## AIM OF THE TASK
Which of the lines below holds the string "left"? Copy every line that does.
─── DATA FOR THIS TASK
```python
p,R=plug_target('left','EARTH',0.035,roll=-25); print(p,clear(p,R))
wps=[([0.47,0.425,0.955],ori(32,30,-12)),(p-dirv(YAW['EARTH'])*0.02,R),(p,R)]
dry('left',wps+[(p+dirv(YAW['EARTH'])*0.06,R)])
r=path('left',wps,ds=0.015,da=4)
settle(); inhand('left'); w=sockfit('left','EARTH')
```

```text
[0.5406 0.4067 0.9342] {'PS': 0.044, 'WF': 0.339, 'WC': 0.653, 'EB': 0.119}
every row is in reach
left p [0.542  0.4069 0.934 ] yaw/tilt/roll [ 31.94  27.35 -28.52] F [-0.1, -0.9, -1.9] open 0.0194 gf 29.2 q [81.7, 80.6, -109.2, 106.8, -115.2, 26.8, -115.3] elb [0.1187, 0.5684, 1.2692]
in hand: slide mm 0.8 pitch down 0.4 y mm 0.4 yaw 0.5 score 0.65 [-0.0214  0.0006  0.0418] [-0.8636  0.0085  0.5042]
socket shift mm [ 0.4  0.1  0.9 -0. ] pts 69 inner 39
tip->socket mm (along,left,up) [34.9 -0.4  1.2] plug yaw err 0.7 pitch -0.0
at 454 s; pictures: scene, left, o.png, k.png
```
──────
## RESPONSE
p,R=plug_target('left','EARTH',0.035,roll=-25); print(p,clear(p,R))
dry('left',wps+[(p+dirv(YAW['EARTH'])*0.06,R)])
r=path('left',wps,ds=0.015,da=4)
settle(); inhand('left'); w=sockfit('left','EARTH')
left p [0.542  0.4069 0.934 ] yaw/tilt/roll [ 31.94  27.35 -28.52] F [-0.1, -0.9, -1.9] open 0.0194 gf 29.2 q [81.7, 80.6, -109.2, 106.8, -115.2, 26.8, -115.3] elb [0.1187, 0.5684, 1.2692]
tip->socket mm (along,left,up) [34.9 -0.4  1.2] plug yaw err 0.7 pitch -0.0
at 454 s; pictures: scene, left, o.png, k.png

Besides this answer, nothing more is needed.